Die richtige Antwort auf die neue Konkurrenz durch Elektroautos aus China ist der Abbau von Bürokratie und Regulierung. Dennoch ist es unwahrscheinlich, dass die Europäische Union die Konkurrenz aus dem Fernen Osten ungehindert erlaubt. Zu tief hat sich die Mentalität von Protektionismus und Industriepolitik in Politik und Öffentlichkeit verankert. Dies hat dazu geführt, dass sowohl die europäische wie die chinesische Autoindustrie am Tropf staatlicher Subventionen hängen und es vermutlich zu einem Subventionswettlauf in der Produktion von Elektroautos kommen wird.


1 Vgl. MIIT (Ministry of Industry and Information Technology of the People’s Republic of China) und AlixPartners

2 Siehe Rhodium Group

3 Vgl. AlixPartners, 30.12.2021

4 So konnte die junge Lehrerin in Deutschland zu einem guten Preis einen Citroen 2CV und der gestandene Intellektuelle einen Peugeot oder Citroen DS21 fahren, während der qualitätsbewusste französische Arbeiter sich für einen VW Käfer und der Unternehmen für einen Mercedes entscheiden konnte.

5 Zahlen umfassen die Angaben nach IAS 20 über Zuwendungen und sonstige Beihilfen der öffentlichen Hand.
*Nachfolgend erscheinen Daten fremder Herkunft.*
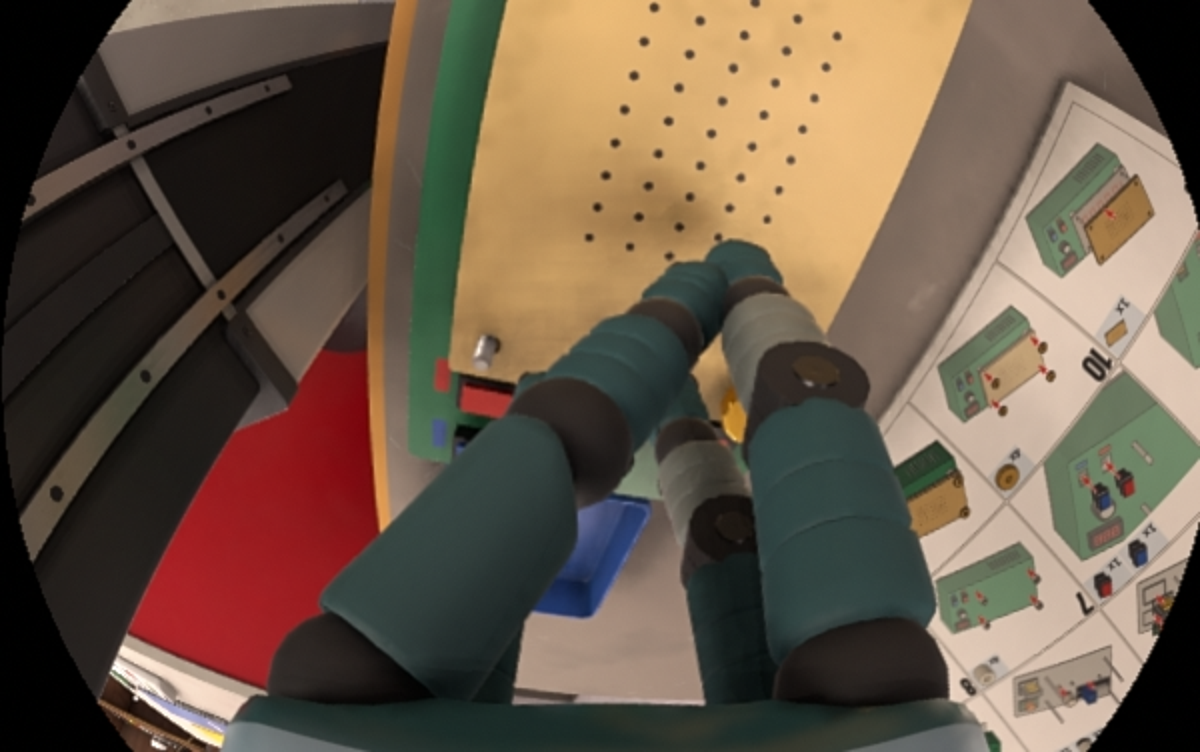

Siehe Geschäftsberichte der Unternehmen 2013 bis 2022.

6 Für die Jahre 2015 bis 2020 betragen nur die berichteten Subventionen für Volkswagen 4,3 Mrd. Euro und sind somit auf vergleichbarer Höhe wie die für BYD geschätzten Subventionen von 4,3 Mrd. USD im gleichen Zeitraum.

7 Siehe Kieler Subventionsbericht für die Jahre 2018, 2020, 2021 und 2023. Die darin enthaltene Werte für die Jahre 2022 und 2023 sind lediglich Sollwerte, so dass die tatsächlich ausgezahlten Beträge nach unten abweichen können.

8 Einschränkend sei angemerkt, dass Doppelzählungen nicht mit Sicherheit ausgeschlossen werden können.